Would like to hear others opinions as well
Fluoride damages teeth
Much research from many parts of the world has suggested that, far from protecting teeth, fluoride actually damages them. One of the largest studies into fluoride levels and dental caries ever carried out comes from Japan. In this study, researchers at Tokyo Medical and Dental University examined the teeth of 20,000 students and showed clearly that they had been harmed by fluoride. The researchers compared students who came from areas with more than 0.4 parts per million fluoride in the drinking water with those whose water contained less than 0.4 ppm. Their results showed clearly that there was significantly more decay in the areas that had the higher levels of fluoride. Note that the 0.4 ppm that was harming teeth is less than half the "optimal" level. Similarly another study, conducted in Ottawa, Kansas, to assess the effects of adding fluoride to the town's water found that fluoridation was a disaster: in the first three years of drinking fluoridated water, the numbers of DMFT in 5- to 6-year-old children more than doubled, while the numbers free from decay nearly halved.

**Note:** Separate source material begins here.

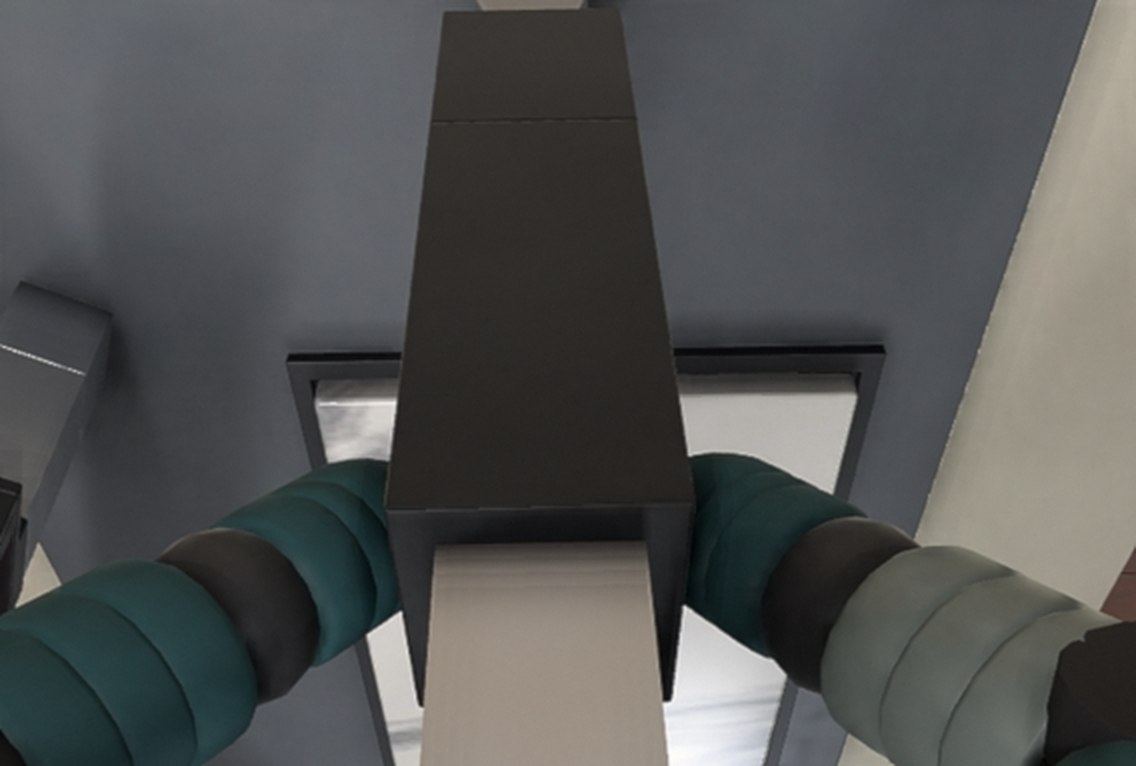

That fluorides have not been shown to benefit teeth should not come as a surprise to the dental profession. As long ago as 1940, it was suggested that seventy percent of the caries in children was in the form of pits and fissures. Recent reports indicate that today, eighty-three per cent of all caries in North American children is of this type. And there is no reason to suppose that children in other Western countries are any different. Pit and fissure cavities are prevented with sealants, they aren"t preventable with fluoride.

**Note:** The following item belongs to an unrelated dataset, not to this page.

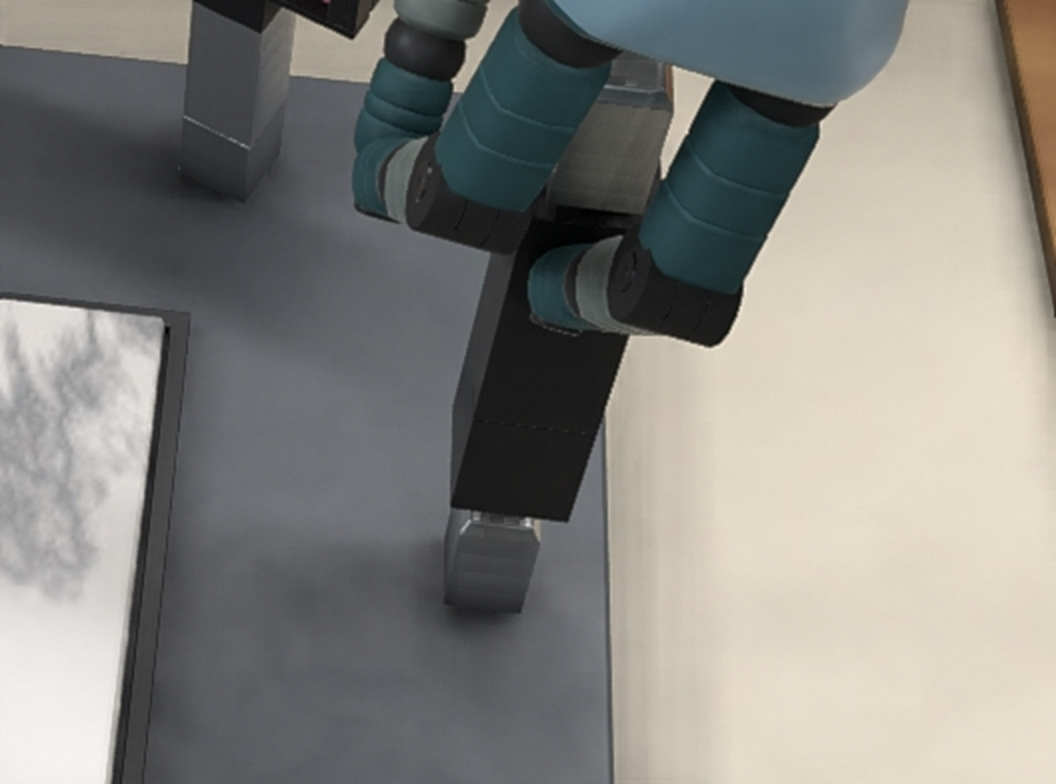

Fluoridation is stopped — and teeth get better
The town of Kuopio, in eastern Finland, was fluoridated in 1959. But owing to strong opposition by different civic groups, water fluoridation was stopped at the end of 1992. It was a perfect opportunity to examine the consequences of this discontinuation on dental health. If the theory that fluoride prevented caries was correct, then discontinuing fluoridation should lead to increases in caries. To test this, in 1992 and 1995, independent random samples of all children aged 6, 9, 12 and 15 years were drawn from Kuopio with a nearby low-fluoride town, Jyvaskyla, whose distribution of demographic and socio-economic characteristics was fairly similar to Kuopio's acting as the control group. Dental caries was registered clinically and radiographically by the same two calibrated dentists in both towns.

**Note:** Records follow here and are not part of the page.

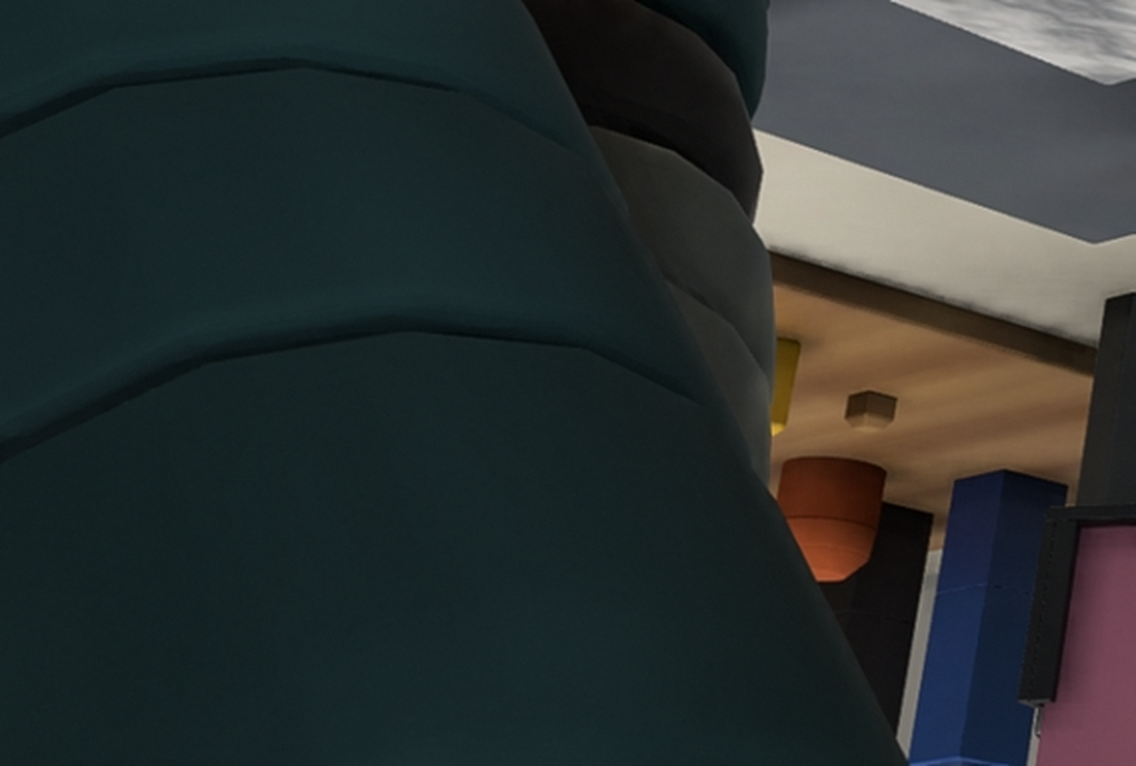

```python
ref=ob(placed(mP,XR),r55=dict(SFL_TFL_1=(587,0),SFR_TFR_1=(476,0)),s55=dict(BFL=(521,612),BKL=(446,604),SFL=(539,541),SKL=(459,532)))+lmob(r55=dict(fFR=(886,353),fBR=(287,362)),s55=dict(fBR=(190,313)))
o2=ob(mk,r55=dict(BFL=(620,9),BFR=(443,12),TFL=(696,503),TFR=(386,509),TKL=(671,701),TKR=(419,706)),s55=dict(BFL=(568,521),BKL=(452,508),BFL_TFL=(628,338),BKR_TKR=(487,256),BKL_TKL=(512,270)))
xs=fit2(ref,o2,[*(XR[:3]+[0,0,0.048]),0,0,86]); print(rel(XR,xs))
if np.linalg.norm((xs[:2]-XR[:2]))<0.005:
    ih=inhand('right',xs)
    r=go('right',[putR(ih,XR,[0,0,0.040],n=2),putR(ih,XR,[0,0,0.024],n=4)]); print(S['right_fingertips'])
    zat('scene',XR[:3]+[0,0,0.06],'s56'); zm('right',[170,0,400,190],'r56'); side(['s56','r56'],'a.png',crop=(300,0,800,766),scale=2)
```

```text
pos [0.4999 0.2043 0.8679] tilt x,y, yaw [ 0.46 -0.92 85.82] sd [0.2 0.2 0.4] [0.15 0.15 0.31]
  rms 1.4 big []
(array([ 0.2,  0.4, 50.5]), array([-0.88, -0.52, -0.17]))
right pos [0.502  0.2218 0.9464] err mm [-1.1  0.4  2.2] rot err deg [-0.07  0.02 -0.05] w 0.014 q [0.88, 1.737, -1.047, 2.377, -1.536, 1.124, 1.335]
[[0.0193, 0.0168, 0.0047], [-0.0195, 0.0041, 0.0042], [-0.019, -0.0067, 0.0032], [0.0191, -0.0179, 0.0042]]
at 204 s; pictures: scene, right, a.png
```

In 1992 the mean DMFS values were lower in the fluoridated town for the two older age groups but no meaningful differences for the two younger age groups. In 1995, the only difference with possible clinical significance was an eighteen percent reduction found in the 15-year-olds in fluoridated Kuopio. In that year, a decline in caries was seen in the two older age groups in the non-fluoridated town.
In spite of water fluoridation having ceased, there was no indication of any increasing trend of caries in Kuopio.
The researchers considered that, perhaps, caries were prevented by better or more aggressive dental care. But in fact the numbers of fluoride varnish and sealant applications had decreased sharply in both towns. The researchers conclude that there was no evidence that the cessation of water fluoridation was having a detrimental effect and the decline of caries in the two towns had little to do with professional preventive measures performed in dental clinics.